New Webinar this Thursday
I am no longer a value investor – at least not in the classic sense. But I’m certainly not a pay-any-price-for-growth investor. Rather, I now consider myself a “make money investor.” I still care about valuation, but am much more focused on business quality and growth rather than only owning stocks that look cheap based on traditional metrics. For most of my career, I had this backwards and it cost me and my investors dearly.
I’ve been developing my thinking on this topic over the past few years and finally wrote it down and delivered it in a 124-slide presentation I gave last Wednesday at the annual Stansberry Research Conference in Las Vegas. In it, I critiqued both value and growth investing and showed, using 30 company case studies, how I seek to take the best of both to maximize long-term gains as well as minimize the risk of permanent loss of capital. I concluded by sharing my analysis of my three favorite stocks right now, Alphabet, Facebook and Howard Hughes.
Q3 hedge fund letters, conference, scoops etc
I’ve posted a 36-slide summary of the presentation.
The Best Of Value And Growth: Make Money Investing
I Was An Old-School Value Investor
- I pray in the church of Graham, Dodd, Buffett and Munger
- I’ve been to the last 21 Berkshire Hathaway annual meetings
- I’ve co-authored three books on value investing:
I Bought Cheap Stocks
- As a value investor, I mostly owned stocks that were trading at low multiples of sales, earnings and/or book value
- In most cases, the stocks were cheap because the companies were performing poorly
- I cared about businesses’ quality and future growth prospects, but this was secondary to whether their stocks were cheap
The Four Mistakes Of Value Investors
My focus on cheap stocks led me to frequently make four mistakes that are common among value investors:
- Investing in low-quality businesses whose stocks were value traps because the businesses’ fundamentals continued to decline
- Failing to buy high-quality businesses whose stocks were fabulous long-term compounders
- Selling the stocks of great companies way too soon because they’d risen and didn’t appear as cheap
- Failing to understand/appreciate powerful new technologies/trends
How A Company Performs Over Time Is More Important Than Current Valuation
- I estimate that 75% of what matters in terms of a stock’s performance over time is how the company performs vs. only 25% the valuation at the time of purchase
- For my entire career, I had this backwards
This was a terrible mistake that cost me and my investors dearly!
The Four Mistakes Of Growth Investors
So the message is: “Just buy the stocks of great growth companies irrespective of valuation”? Not so fast…
Growth investors frequently make four mistakes:
- They overestimate future growth, forgetting the powerful force of reversion to the mean, driven by technology changes, new competitors, size acting as an anchor to growth, etc.

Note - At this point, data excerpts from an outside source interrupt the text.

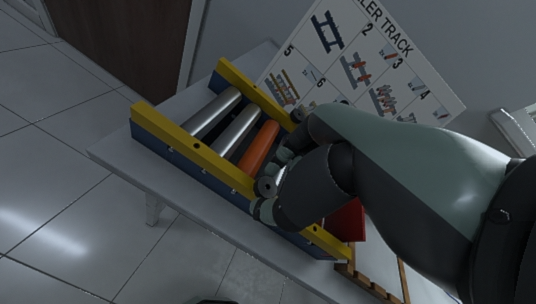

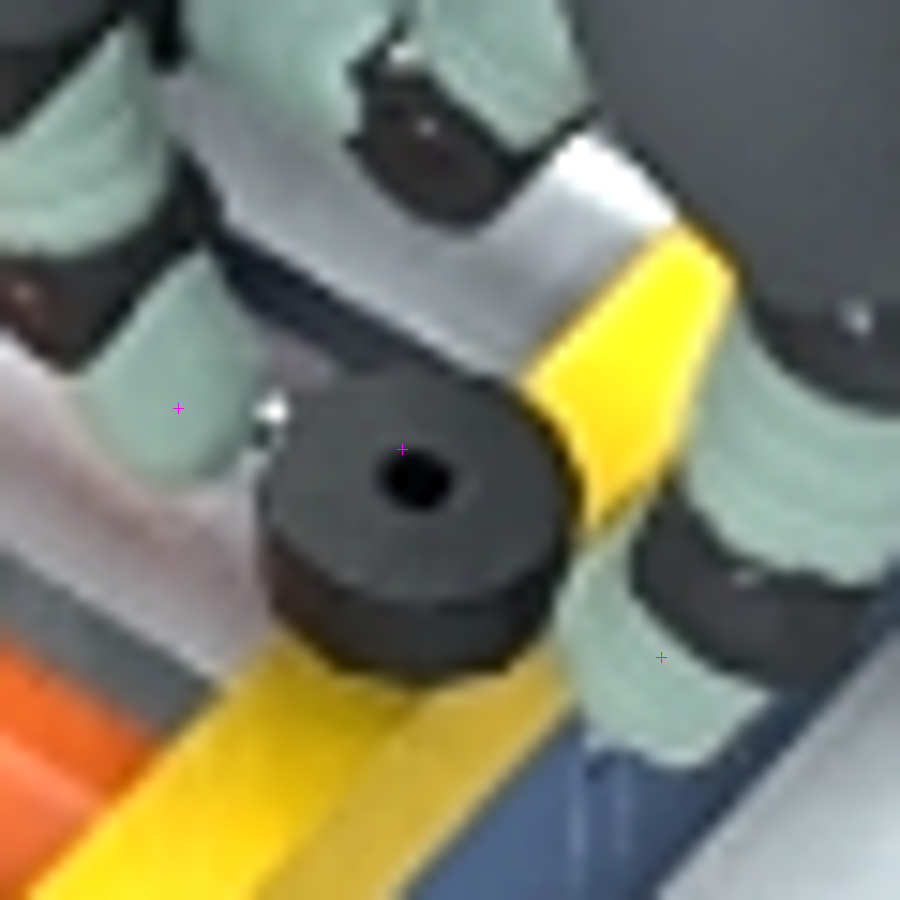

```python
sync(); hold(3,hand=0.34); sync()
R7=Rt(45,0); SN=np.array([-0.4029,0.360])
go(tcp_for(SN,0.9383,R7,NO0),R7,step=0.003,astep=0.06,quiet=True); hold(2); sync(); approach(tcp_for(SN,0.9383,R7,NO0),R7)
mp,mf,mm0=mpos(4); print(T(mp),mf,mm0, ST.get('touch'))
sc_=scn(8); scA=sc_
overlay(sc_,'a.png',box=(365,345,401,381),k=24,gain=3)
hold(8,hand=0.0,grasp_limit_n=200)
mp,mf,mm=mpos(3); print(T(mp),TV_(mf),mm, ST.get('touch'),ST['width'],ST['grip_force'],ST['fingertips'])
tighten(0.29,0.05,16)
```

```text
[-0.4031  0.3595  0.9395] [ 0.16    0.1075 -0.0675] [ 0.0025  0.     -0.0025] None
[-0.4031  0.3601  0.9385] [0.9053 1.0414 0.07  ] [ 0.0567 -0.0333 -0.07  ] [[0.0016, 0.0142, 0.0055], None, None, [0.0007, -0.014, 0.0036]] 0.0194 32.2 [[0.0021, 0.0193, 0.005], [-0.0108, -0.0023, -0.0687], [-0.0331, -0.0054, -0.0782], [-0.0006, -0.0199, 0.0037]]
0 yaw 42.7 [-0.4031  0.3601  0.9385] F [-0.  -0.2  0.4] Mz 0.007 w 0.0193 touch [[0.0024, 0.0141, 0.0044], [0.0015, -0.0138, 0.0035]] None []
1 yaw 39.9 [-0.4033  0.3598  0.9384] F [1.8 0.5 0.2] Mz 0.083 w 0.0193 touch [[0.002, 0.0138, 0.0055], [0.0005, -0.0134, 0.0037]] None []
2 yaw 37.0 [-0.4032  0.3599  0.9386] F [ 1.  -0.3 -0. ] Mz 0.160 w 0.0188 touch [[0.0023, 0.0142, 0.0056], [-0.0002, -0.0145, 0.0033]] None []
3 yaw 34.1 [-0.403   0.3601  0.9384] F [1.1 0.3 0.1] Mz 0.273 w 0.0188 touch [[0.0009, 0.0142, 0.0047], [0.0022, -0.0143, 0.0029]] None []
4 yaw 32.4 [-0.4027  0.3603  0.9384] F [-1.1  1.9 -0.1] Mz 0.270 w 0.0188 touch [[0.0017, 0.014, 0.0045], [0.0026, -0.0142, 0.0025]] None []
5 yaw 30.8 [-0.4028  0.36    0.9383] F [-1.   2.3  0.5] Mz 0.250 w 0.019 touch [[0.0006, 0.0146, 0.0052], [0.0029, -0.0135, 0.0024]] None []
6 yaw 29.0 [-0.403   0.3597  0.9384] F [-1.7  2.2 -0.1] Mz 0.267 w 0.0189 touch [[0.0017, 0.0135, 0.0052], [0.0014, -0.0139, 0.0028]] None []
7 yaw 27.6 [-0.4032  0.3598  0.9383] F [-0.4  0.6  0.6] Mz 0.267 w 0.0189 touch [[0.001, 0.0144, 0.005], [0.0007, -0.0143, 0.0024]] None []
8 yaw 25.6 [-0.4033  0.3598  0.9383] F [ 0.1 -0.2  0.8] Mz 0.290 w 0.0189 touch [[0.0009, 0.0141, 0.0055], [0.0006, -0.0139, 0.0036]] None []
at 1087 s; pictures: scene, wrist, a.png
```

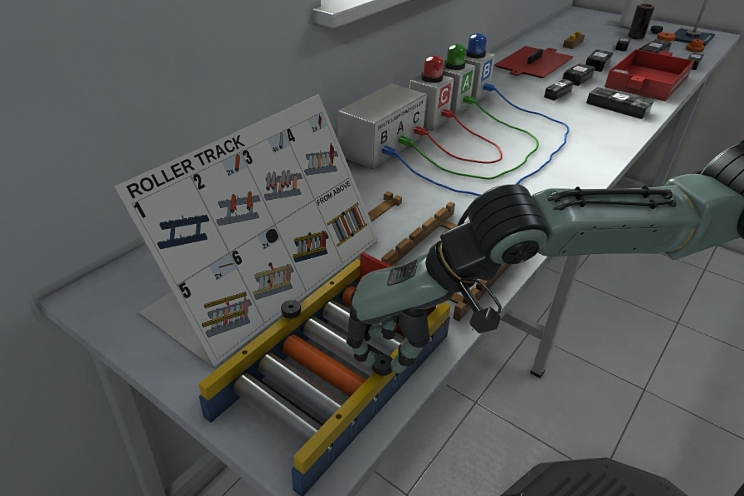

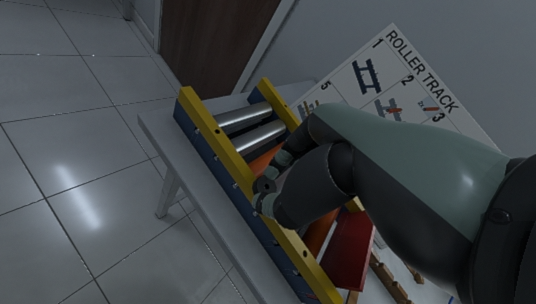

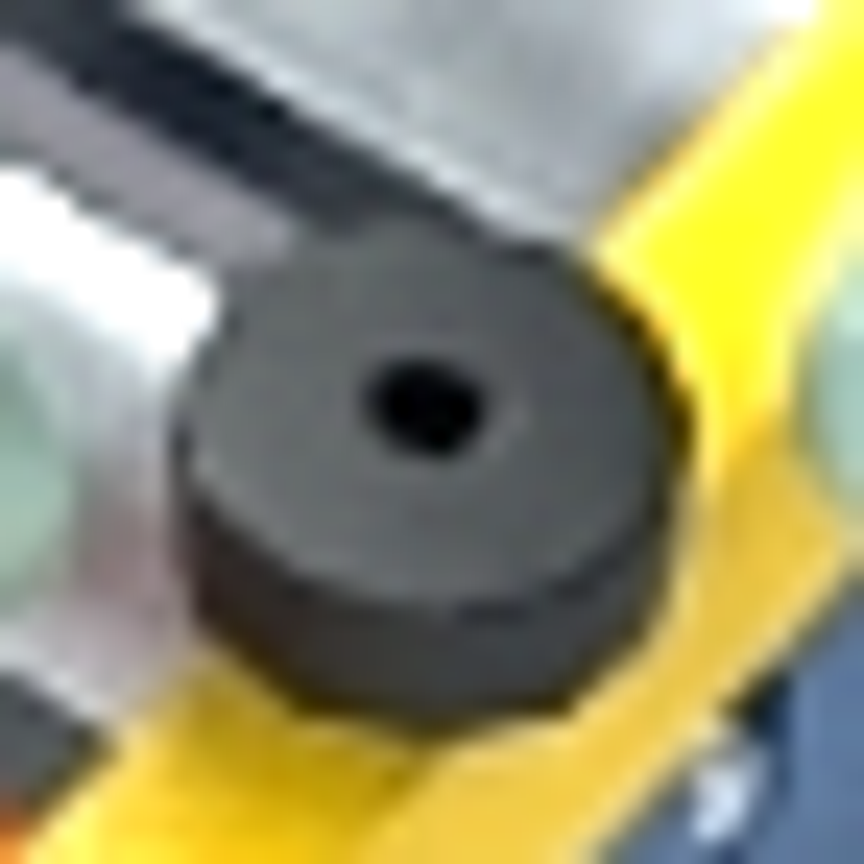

Trees don’t grow to the sky
- They pay too high a price for a stock, such that even if the business performs well, the stock doesn’t
- They fall in love with great companies and fail to sell when they should
- They get sucked into “story stocks”
I’m Now A Make Money Investor
- I now combine the best aspects of both value and growth investing to maximize my returns as a make money investor
- I want to teach you how to become one as well
Lesson #1: Stocks Tend To Follow Earnings So Focus Primarily On Business Quality And Growth, But Beware Of Extreme Valuations
High Valuations Haven’t Mattered For Certain Stocks
Case Study: Costco
A 25-bagger since 1994, driven by extraordinary profit growth
10 Source for all charts in this presentation: CapitalIQ
I’m going to present my slides again in a webinar this Thursday from 7:00-9:00am ET. I will go through the entire presentation in ~75 minutes and then will take questions for the balance of the two hours. It will be recorded and made available to all registrants on a password-protected site.
Use “VW10” for a discount!
This is the first time we’re doing a webinar of one of our full teaching modules, so we’re pricing it at only $95 (the price is the same whether you join live or just watch the video afterward).
I hope to see you then!
Best regards,
Whitney
PS—Here’s an example of a free webinar we did a few months ago, The Rise and Fall of Kase Capital (41 minutes).
PPS—Going forward, this presentation will be incorporated into our Lessons from the Trenches: Value Investing Bootcamp, which we will next be teaching over nine 2½-hour sessions every weekday morning from 7:00-9:30am ET starting three weeks from today (Monday, October 29). For more information about this and our other programs, please go to www.kaselearning.com (please let me know if you want to register and I’ll send you a discount code).
Please use “VW10” for a discount!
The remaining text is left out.